血やら何やらで汚れてはいたものの、ディオクレスの顔に傷はなかった。意図してその箇所だけ、拷問を避けたのだろう。デュクスには何やら考えがあるようだった。
「調子はどうだ?」
「……最…高、だ」
「貴様!!」
激昂したクレオンが、彼―――ディオクレスの腹を蹴る。皮膚のないそこは肉がそのまま覗いていたから、クレオンの靴にはべたりとした血が飽きるほど付着した。
「クレオン」
うんざりしたようにデュクスが言う。
「下手をしなくても死ぬぞ」
「ならば今殺してやる!」
剣に手を掛ける。それを、デュクスとシャーロックのどちらも、制止しようとはしなかった。
「殺すのはあっという間ですよ」
シャーロックはそう言った。そんな彼に、いらだたしげな瞳をクレオンは向ける。
「それがどうした」
「仮にも公爵家の当主、それも王位継承権保持者を殺して、それが露顕せぬとでも?」
「……」
クレオンは、黙った。認めたくは無いが、シャーロックの言ったことが正しいと、認めざるを得ないのだ。
「このリュデュキオ公爵を殺したことが、正当な理由によるものであることを証明するのなら」
シャーロックは続けた。この異国人の、蒼の瞳が暗がりにきらめく。
「陛下の死を隠し通すことは、まず不可能でしょう」
今から十と一日前のことである。この国の王が殺された。王の弟も重傷を負い、いまだ意識が戻らない。
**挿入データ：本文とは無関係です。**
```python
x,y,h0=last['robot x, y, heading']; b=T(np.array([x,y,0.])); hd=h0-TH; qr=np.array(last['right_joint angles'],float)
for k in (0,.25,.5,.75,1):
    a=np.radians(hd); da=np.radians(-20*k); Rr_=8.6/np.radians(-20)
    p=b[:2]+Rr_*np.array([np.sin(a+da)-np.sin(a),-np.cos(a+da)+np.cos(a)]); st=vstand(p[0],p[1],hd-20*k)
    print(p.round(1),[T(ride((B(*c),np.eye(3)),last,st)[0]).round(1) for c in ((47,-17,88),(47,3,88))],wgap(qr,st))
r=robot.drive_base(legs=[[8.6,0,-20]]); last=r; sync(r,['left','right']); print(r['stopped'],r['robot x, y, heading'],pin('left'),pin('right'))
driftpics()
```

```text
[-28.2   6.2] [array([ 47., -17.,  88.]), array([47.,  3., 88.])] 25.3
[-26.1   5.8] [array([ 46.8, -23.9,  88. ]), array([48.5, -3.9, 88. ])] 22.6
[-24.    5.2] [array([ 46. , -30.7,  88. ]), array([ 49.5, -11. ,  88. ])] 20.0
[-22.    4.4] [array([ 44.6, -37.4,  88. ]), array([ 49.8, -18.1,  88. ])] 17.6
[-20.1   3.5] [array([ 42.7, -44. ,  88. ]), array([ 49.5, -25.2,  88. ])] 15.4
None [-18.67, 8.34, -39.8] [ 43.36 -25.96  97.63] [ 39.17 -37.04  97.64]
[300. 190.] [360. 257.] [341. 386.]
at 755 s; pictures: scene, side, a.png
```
事態が事態であるため、そのことは深く秘された。一部の者にしか知らされていない。まして、その犯人の正体を―――王殺しという大罪を犯したのは誰かを知っているのは―――いまこの狭い部屋にいる、四人のみであった。
「仕方ないな」
デュクスは言って、上着の裾が汚れるのも構わず、先ほど自身が呼んだ名を、もう一度口にした。
「ディオクレス、まだ死んでないな?」
「ああ……ざんねん、だったな」
「何か弁解があるなら聞くぞ。それ以外のことも」
ディオクレスと呼ばれた男は、何か言いたそうに少しデュクスを見詰めていたが―――やがて瞳を閉じた。
「ない」
「だそうだ、クレオン。分かったか?」
「不本意だが」
デュクスは背筋をのばし、片足を床に打ち付けた。